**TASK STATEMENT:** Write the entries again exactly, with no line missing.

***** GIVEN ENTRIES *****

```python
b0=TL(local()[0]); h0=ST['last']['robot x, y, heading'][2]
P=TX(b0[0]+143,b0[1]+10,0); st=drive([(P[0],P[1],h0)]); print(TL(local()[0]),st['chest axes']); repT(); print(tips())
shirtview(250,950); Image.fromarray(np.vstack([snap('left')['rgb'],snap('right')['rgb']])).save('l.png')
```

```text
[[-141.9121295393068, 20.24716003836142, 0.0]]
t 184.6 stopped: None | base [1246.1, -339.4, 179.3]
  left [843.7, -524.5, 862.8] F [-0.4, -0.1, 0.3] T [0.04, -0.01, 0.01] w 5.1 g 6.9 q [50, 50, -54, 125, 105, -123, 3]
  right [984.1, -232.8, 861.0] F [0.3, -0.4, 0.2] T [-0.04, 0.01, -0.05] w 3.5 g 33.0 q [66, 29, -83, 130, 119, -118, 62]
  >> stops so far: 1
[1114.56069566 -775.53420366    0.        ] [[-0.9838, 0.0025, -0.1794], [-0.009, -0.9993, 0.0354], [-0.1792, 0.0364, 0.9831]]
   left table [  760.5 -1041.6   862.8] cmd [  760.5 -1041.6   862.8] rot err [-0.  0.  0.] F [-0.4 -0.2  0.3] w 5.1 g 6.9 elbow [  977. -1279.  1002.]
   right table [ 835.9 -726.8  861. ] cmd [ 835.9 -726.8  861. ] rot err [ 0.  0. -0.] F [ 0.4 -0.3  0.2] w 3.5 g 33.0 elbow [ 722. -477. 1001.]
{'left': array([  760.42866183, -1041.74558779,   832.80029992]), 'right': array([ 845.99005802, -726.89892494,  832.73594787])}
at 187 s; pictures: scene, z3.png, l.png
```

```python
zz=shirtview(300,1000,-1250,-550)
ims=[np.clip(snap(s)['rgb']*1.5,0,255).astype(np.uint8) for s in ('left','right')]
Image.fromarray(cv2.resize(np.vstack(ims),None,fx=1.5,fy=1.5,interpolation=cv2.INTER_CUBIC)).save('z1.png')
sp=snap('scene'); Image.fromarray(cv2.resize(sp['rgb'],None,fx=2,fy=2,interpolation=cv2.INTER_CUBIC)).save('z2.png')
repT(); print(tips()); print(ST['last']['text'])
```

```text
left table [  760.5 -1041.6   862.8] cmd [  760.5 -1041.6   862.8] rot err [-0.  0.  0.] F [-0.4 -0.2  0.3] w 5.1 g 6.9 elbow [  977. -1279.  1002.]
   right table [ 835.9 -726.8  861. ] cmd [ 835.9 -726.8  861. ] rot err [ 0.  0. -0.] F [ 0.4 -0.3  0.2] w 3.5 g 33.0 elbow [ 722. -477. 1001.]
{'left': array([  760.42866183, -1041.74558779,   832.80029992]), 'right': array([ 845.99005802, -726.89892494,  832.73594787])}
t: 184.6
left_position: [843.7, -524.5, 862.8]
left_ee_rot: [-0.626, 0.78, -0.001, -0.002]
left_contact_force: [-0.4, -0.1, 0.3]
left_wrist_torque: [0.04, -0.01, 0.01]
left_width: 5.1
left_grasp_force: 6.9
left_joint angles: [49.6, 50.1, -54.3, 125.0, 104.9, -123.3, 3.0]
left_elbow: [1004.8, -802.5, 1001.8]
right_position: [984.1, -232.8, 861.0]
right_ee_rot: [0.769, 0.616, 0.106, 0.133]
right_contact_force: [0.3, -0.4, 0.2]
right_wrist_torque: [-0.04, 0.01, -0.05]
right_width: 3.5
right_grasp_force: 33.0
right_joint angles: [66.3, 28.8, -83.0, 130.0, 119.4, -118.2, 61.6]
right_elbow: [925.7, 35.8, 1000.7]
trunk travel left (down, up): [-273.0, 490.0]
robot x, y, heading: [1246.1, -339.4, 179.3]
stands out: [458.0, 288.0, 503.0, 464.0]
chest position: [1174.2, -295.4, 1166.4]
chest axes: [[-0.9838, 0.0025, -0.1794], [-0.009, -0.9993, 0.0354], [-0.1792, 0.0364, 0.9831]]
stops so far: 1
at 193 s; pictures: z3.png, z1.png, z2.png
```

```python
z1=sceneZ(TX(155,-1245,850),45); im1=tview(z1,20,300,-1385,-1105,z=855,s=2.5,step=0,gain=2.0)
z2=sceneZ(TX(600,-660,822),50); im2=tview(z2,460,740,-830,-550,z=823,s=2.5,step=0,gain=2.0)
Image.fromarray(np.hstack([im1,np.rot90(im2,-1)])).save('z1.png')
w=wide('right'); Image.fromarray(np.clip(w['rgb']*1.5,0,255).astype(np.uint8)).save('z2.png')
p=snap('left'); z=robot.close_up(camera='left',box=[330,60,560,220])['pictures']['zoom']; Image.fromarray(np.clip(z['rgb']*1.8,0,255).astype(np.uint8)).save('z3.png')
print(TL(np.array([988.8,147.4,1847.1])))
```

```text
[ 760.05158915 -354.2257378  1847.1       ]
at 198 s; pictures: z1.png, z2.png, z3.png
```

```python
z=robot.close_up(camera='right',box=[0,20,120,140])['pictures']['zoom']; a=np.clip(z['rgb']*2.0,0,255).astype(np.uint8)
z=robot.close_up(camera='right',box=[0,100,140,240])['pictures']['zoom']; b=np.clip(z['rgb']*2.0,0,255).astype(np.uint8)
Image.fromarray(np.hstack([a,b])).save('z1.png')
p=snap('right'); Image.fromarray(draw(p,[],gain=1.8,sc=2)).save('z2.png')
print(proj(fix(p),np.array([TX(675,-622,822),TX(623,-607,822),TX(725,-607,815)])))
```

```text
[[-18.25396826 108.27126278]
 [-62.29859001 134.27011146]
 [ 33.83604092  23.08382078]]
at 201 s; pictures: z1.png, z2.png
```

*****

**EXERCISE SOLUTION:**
```python
b0=TL(local()[0]); h0=ST['last']['robot x, y, heading'][2]
P=TX(b0[0]+143,b0[1]+10,0); st=drive([(P[0],P[1],h0)]); print(TL(local()[0]),st['chest axes']); repT(); print(tips())
shirtview(250,950); Image.fromarray(np.vstack([snap('left')['rgb'],snap('right')['rgb']])).save('l.png')
```

```text
[[-141.9121295393068, 20.24716003836142, 0.0]]
t 184.6 stopped: None | base [1246.1, -339.4, 179.3]
  left [843.7, -524.5, 862.8] F [-0.4, -0.1, 0.3] T [0.04, -0.01, 0.01] w 5.1 g 6.9 q [50, 50, -54, 125, 105, -123, 3]
  right [984.1, -232.8, 861.0] F [0.3, -0.4, 0.2] T [-0.04, 0.01, -0.05] w 3.5 g 33.0 q [66, 29, -83, 130, 119, -118, 62]
  >> stops so far: 1
[1114.56069566 -775.53420366    0.        ] [[-0.9838, 0.0025, -0.1794], [-0.009, -0.9993, 0.0354], [-0.1792, 0.0364, 0.9831]]
   left table [  760.5 -1041.6   862.8] cmd [  760.5 -1041.6   862.8] rot err [-0.  0.  0.] F [-0.4 -0.2  0.3] w 5.1 g 6.9 elbow [  977. -1279.  1002.]
   right table [ 835.9 -726.8  861. ] cmd [ 835.9 -726.8  861. ] rot err [ 0.  0. -0.] F [ 0.4 -0.3  0.2] w 3.5 g 33.0 elbow [ 722. -477. 1001.]
{'left': array([  760.42866183, -1041.74558779,   832.80029992]), 'right': array([ 845.99005802, -726.89892494,  832.73594787])}
at 187 s; pictures: scene, z3.png, l.png
```

```python
zz=shirtview(300,1000,-1250,-550)
ims=[np.clip(snap(s)['rgb']*1.5,0,255).astype(np.uint8) for s in ('left','right')]
Image.fromarray(cv2.resize(np.vstack(ims),None,fx=1.5,fy=1.5,interpolation=cv2.INTER_CUBIC)).save('z1.png')
sp=snap('scene'); Image.fromarray(cv2.resize(sp['rgb'],None,fx=2,fy=2,interpolation=cv2.INTER_CUBIC)).save('z2.png')
repT(); print(tips()); print(ST['last']['text'])
```

```text
left table [  760.5 -1041.6   862.8] cmd [  760.5 -1041.6   862.8] rot err [-0.  0.  0.] F [-0.4 -0.2  0.3] w 5.1 g 6.9 elbow [  977. -1279.  1002.]
   right table [ 835.9 -726.8  861. ] cmd [ 835.9 -726.8  861. ] rot err [ 0.  0. -0.] F [ 0.4 -0.3  0.2] w 3.5 g 33.0 elbow [ 722. -477. 1001.]
{'left': array([  760.42866183, -1041.74558779,   832.80029992]), 'right': array([ 845.99005802, -726.89892494,  832.73594787])}
t: 184.6
left_position: [843.7, -524.5, 862.8]
left_ee_rot: [-0.626, 0.78, -0.001, -0.002]
left_contact_force: [-0.4, -0.1, 0.3]
left_wrist_torque: [0.04, -0.01, 0.01]
left_width: 5.1
left_grasp_force: 6.9
left_joint angles: [49.6, 50.1, -54.3, 125.0, 104.9, -123.3, 3.0]
left_elbow: [1004.8, -802.5, 1001.8]
right_position: [984.1, -232.8, 861.0]
right_ee_rot: [0.769, 0.616, 0.106, 0.133]
right_contact_force: [0.3, -0.4, 0.2]
right_wrist_torque: [-0.04, 0.01, -0.05]
right_width: 3.5
right_grasp_force: 33.0
right_joint angles: [66.3, 28.8, -83.0, 130.0, 119.4, -118.2, 61.6]
right_elbow: [925.7, 35.8, 1000.7]
trunk travel left (down, up): [-273.0, 490.0]
robot x, y, heading: [1246.1, -339.4, 179.3]
stands out: [458.0, 288.0, 503.0, 464.0]
chest position: [1174.2, -295.4, 1166.4]
chest axes: [[-0.9838, 0.0025, -0.1794], [-0.009, -0.9993, 0.0354], [-0.1792, 0.0364, 0.9831]]
stops so far: 1
at 193 s; pictures: z3.png, z1.png, z2.png
```

```python
z1=sceneZ(TX(155,-1245,850),45); im1=tview(z1,20,300,-1385,-1105,z=855,s=2.5,step=0,gain=2.0)
z2=sceneZ(TX(600,-660,822),50); im2=tview(z2,460,740,-830,-550,z=823,s=2.5,step=0,gain=2.0)
Image.fromarray(np.hstack([im1,np.rot90(im2,-1)])).save('z1.png')
w=wide('right'); Image.fromarray(np.clip(w['rgb']*1.5,0,255).astype(np.uint8)).save('z2.png')
p=snap('left'); z=robot.close_up(camera='left',box=[330,60,560,220])['pictures']['zoom']; Image.fromarray(np.clip(z['rgb']*1.8,0,255).astype(np.uint8)).save('z3.png')
print(TL(np.array([988.8,147.4,1847.1])))
```

```text
[ 760.05158915 -354.2257378  1847.1       ]
at 198 s; pictures: z1.png, z2.png, z3.png
```

```python
z=robot.close_up(camera='right',box=[0,20,120,140])['pictures']['zoom']; a=np.clip(z['rgb']*2.0,0,255).astype(np.uint8)
z=robot.close_up(camera='right',box=[0,100,140,240])['pictures']['zoom']; b=np.clip(z['rgb']*2.0,0,255).astype(np.uint8)
Image.fromarray(np.hstack([a,b])).save('z1.png')
p=snap('right'); Image.fromarray(draw(p,[],gain=1.8,sc=2)).save('z2.png')
print(proj(fix(p),np.array([TX(675,-622,822),TX(623,-607,822),TX(725,-607,815)])))
```

```text
[[-18.25396826 108.27126278]
 [-62.29859001 134.27011146]
 [ 33.83604092  23.08382078]]
at 201 s; pictures: z1.png, z2.png
```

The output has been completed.